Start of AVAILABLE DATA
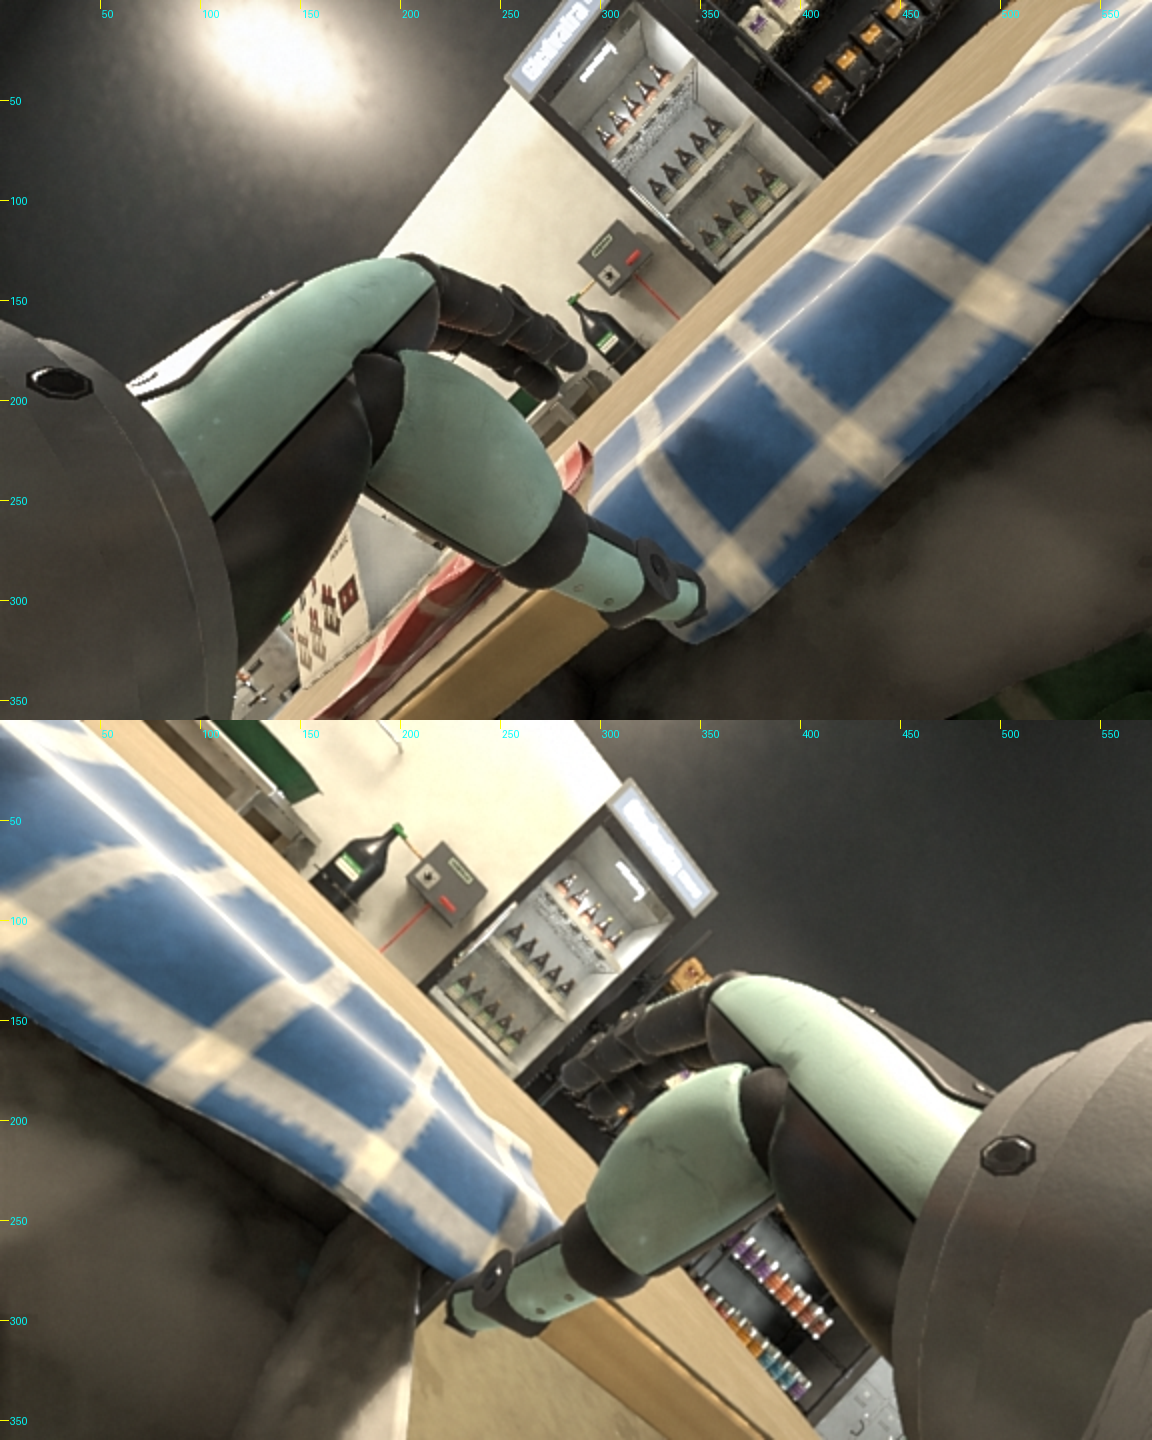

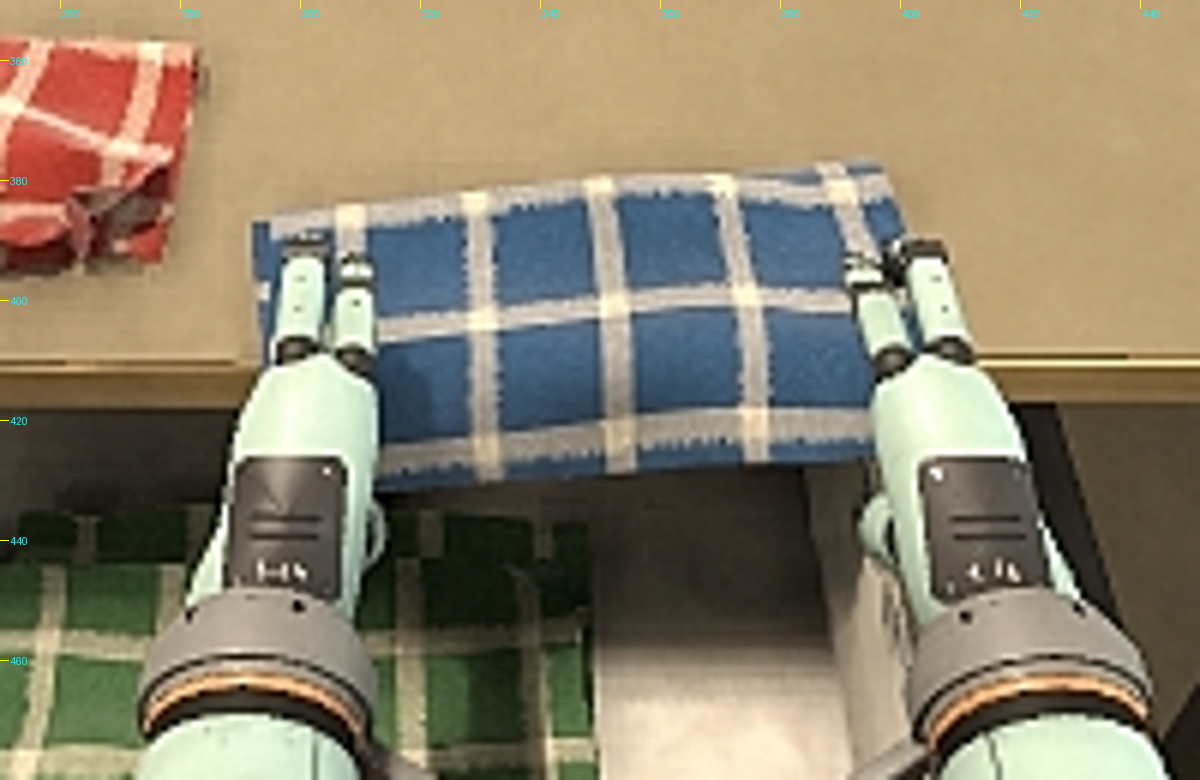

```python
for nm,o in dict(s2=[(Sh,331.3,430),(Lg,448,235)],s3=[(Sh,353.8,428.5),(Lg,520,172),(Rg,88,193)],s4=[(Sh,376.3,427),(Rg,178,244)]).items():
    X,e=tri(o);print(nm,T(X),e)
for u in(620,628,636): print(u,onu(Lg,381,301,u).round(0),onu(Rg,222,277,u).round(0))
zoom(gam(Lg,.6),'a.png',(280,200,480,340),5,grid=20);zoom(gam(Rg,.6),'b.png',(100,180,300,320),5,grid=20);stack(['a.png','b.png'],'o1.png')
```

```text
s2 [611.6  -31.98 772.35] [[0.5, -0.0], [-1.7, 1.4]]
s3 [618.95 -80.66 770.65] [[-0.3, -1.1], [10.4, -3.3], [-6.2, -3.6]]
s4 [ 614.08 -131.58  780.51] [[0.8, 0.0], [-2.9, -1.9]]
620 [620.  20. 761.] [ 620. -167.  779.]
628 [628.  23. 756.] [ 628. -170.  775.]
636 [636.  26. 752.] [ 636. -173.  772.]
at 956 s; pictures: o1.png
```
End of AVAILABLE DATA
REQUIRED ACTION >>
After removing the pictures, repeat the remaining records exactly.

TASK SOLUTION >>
```python
for nm,o in dict(s2=[(Sh,331.3,430),(Lg,448,235)],s3=[(Sh,353.8,428.5),(Lg,520,172),(Rg,88,193)],s4=[(Sh,376.3,427),(Rg,178,244)]).items():
    X,e=tri(o);print(nm,T(X),e)
for u in(620,628,636): print(u,onu(Lg,381,301,u).round(0),onu(Rg,222,277,u).round(0))
zoom(gam(Lg,.6),'a.png',(280,200,480,340),5,grid=20);zoom(gam(Rg,.6),'b.png',(100,180,300,320),5,grid=20);stack(['a.png','b.png'],'o1.png')
```

```text
s2 [611.6  -31.98 772.35] [[0.5, -0.0], [-1.7, 1.4]]
s3 [618.95 -80.66 770.65] [[-0.3, -1.1], [10.4, -3.3], [-6.2, -3.6]]
s4 [ 614.08 -131.58  780.51] [[0.8, 0.0], [-2.9, -1.9]]
620 [620.  20. 761.] [ 620. -167.  779.]
628 [628.  23. 756.] [ 628. -170.  775.]
636 [636.  26. 752.] [ 636. -173.  772.]
at 956 s; pictures: o1.png
```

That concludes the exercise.